Abstract
Due to the global scarcity of freshwater, toxicants are becoming increasingly concentrated
affecting aquatic ecosystems. Vanadium (V) is one such toxicant that has the ability to affect
organisms. Vanadium pentoxide (V2O5) can act as an oxidizing agent and can therefore cause
oxidative damage. A 96-hour broad-range finding exposure was conducted, thereafter the LC50
determined. A definitive acute (96-hr) and sub-chronic (12-day) (LC50) test was done using V2O5
on 14-day old Oreochromis mossambicus fry.
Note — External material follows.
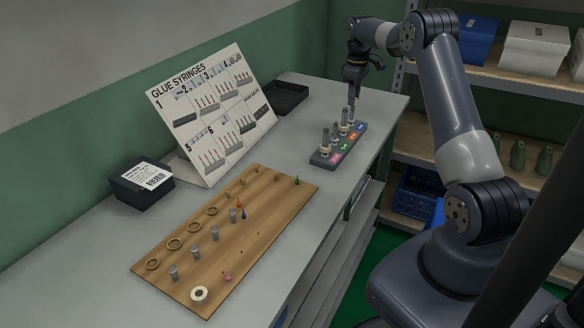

The acute (96-hr) LC50 was calculated to be 12.932
mg/L and the sub-chronic (12-day) LC50 was calculated to be 6.554 mg/L using probit analysis.
Once the LC50 for V2O5 was obtained, the concentration was used to determine the acute (96-hr)
exposure concentrations for the adult Oreochromis mossambicus, which were 1.29 mg/L, 1.93
mg/L, and 2.58 mg/L. Vanadium accumulation and biomarker analysis were conducted once the
relevant tissues had been excised from the fish. Univariate and multivariate analysis were used
to determine significant differences between exposure concentrations in both the gill and muscle
tissue for bioaccumulation and biomarker data. Vanadium accumulated in greater concentrations
in gill tissue compared to muscle tissue, due to gills being in constant contact with the environment
and primary uptake route of the metal. Accumulated V concentrations in the gill tissue increased
as the exposure concentration increased. Significant differences were found in metallothionein
(MT) content, superoxide dismutase (SOD) activity, catalase (CAT) activity, and protein carbonyl
(PC) induction. Metallothionein concentrations showed significant differences between control
and 1.93 mg/L and 2.58 mg/L V2O5 exposure concentrations. Superoxide dismutase activity
showed a significant increase from control to the 1.29 mg/L and 1.93 mg/L V2O5 exposure
concentrations and then decreased from 1.93 mg/L to 2.58 mg/L exposure concentrations, which
indicates ROS detoxification. Catalase activity showed a significant decrease from 1.29 mg/L
V2O5 exposure concentration to the two highest V2O5 exposure concentrations; this may be
attributed to potential SOD activity compensation. Protein carbonyl content significantly
decreased as the exposure concentrations of V2O5 increased, showing a decrease of protein
oxidation. These results show that V2O5 accumulates in specific organs in Oreochromis
mossambicus. The biomarker responses determined indicate that tilapia are able to cope with
increasing V2O5 concentrations through induction of MT proteins, SOD activity and CAT activity.